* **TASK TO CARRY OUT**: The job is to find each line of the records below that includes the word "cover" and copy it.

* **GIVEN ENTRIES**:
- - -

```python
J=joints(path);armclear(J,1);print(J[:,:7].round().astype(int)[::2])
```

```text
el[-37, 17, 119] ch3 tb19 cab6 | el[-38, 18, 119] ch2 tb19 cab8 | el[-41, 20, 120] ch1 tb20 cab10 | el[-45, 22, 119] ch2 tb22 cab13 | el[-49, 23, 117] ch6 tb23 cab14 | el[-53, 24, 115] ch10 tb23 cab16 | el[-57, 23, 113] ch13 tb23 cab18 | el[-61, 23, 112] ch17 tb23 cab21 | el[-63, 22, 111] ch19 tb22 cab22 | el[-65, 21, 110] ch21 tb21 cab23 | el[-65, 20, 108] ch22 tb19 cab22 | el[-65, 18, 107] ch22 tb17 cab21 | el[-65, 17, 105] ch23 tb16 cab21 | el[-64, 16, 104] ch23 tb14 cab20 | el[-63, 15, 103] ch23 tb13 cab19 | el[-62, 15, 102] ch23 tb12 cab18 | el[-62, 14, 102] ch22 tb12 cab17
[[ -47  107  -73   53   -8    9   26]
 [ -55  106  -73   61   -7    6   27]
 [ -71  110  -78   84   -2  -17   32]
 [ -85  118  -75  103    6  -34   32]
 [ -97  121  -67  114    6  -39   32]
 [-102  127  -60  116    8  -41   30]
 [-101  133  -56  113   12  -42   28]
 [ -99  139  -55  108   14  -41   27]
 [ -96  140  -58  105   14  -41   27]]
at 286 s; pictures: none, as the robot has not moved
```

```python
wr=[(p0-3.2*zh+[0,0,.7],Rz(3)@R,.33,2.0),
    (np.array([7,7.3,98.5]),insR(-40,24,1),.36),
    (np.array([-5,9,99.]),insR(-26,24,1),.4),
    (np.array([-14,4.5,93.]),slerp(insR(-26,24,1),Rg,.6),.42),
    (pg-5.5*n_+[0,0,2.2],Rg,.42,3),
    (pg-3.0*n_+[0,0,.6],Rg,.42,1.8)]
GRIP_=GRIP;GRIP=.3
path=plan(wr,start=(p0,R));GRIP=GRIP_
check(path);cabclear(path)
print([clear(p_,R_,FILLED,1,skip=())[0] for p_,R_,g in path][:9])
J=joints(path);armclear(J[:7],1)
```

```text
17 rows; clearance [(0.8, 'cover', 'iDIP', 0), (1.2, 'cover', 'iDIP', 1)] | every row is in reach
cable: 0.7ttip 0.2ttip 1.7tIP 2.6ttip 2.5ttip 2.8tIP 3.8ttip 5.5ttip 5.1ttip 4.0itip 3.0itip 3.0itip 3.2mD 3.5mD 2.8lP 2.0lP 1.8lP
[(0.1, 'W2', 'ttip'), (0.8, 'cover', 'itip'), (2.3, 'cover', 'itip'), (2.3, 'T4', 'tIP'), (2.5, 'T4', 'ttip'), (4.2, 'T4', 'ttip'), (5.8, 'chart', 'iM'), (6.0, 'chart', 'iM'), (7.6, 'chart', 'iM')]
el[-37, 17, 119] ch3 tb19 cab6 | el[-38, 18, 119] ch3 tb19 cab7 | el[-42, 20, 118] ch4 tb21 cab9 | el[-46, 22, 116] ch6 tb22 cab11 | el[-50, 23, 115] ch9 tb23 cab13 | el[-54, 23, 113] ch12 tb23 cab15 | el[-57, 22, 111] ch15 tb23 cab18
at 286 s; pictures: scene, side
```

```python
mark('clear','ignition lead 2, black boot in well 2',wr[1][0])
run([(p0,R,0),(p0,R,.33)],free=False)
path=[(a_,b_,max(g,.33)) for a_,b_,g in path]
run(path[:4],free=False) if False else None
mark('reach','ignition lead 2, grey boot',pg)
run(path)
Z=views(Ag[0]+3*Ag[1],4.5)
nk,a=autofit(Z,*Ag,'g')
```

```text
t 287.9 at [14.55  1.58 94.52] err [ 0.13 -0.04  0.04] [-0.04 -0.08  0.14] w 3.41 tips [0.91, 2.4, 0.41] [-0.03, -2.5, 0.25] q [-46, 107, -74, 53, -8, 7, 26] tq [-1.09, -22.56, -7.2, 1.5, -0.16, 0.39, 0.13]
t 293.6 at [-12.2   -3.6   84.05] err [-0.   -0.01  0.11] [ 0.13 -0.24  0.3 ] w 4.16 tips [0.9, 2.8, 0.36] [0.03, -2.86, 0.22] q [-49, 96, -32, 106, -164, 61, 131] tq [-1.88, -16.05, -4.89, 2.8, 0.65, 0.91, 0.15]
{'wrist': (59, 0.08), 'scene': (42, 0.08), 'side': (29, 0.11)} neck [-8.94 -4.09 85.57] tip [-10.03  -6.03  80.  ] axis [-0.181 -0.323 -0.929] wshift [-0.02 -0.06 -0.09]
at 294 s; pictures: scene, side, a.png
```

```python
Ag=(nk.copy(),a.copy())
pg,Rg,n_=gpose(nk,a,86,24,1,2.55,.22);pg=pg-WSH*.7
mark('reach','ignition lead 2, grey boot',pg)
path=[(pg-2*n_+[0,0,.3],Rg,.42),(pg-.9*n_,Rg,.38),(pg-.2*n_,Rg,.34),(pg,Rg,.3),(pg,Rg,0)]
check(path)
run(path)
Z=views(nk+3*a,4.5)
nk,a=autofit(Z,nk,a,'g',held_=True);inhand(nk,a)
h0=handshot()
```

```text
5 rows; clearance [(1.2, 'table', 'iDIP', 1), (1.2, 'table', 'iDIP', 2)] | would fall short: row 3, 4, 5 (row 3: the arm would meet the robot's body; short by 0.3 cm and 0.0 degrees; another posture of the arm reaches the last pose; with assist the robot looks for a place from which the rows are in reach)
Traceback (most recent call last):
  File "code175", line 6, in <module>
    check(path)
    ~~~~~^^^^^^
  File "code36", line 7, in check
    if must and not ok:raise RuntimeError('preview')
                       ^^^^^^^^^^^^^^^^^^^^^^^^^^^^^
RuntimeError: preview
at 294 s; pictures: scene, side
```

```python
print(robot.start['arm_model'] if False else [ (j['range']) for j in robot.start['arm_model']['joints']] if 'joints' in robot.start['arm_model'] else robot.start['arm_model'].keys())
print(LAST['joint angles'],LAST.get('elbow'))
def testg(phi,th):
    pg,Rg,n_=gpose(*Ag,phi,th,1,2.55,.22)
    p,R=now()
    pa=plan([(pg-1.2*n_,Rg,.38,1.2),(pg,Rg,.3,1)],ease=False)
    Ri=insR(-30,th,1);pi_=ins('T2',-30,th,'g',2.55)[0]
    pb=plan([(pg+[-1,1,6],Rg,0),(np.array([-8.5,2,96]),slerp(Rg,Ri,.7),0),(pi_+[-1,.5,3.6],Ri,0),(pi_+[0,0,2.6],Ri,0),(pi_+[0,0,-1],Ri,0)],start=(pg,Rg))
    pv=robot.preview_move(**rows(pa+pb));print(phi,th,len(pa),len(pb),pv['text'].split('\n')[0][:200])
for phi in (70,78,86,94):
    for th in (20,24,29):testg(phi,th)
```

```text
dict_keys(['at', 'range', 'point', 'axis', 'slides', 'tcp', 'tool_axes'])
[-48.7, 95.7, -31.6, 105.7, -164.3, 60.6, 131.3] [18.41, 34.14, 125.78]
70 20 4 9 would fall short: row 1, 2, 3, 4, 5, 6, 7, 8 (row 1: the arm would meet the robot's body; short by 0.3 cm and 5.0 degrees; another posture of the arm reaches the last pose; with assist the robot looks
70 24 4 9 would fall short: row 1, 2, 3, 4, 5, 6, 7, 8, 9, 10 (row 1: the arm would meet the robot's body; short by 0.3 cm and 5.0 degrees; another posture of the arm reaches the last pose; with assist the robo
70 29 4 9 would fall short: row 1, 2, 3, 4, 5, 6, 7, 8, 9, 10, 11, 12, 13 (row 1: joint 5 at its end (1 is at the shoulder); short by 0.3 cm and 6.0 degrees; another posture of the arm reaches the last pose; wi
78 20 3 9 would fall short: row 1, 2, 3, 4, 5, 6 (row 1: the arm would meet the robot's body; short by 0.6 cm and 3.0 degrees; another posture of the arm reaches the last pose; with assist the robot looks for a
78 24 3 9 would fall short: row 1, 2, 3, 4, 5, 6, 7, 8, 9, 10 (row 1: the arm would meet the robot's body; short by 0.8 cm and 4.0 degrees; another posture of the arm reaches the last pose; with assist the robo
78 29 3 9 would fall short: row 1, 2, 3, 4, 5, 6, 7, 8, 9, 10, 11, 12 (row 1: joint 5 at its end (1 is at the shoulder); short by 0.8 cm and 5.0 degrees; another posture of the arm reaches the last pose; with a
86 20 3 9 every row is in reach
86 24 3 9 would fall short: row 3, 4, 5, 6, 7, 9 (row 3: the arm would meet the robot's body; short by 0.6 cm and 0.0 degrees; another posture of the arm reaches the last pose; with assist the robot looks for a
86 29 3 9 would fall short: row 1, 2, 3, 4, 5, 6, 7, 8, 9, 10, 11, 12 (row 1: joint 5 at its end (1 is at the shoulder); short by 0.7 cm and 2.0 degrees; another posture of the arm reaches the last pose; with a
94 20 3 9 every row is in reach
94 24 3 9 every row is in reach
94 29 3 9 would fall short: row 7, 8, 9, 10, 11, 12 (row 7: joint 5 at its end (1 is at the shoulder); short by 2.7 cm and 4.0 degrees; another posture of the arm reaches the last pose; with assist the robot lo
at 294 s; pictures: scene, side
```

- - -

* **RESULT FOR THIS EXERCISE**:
17 rows; clearance [(0.8, 'cover', 'iDIP', 0), (1.2, 'cover', 'iDIP', 1)] | every row is in reach
[(0.1, 'W2', 'ttip'), (0.8, 'cover', 'itip'), (2.3, 'cover', 'itip'), (2.3, 'T4', 'tIP'), (2.5, 'T4', 'ttip'), (4.2, 'T4', 'ttip'), (5.8, 'chart', 'iM'), (6.0, 'chart', 'iM'), (7.6, 'chart', 'iM')]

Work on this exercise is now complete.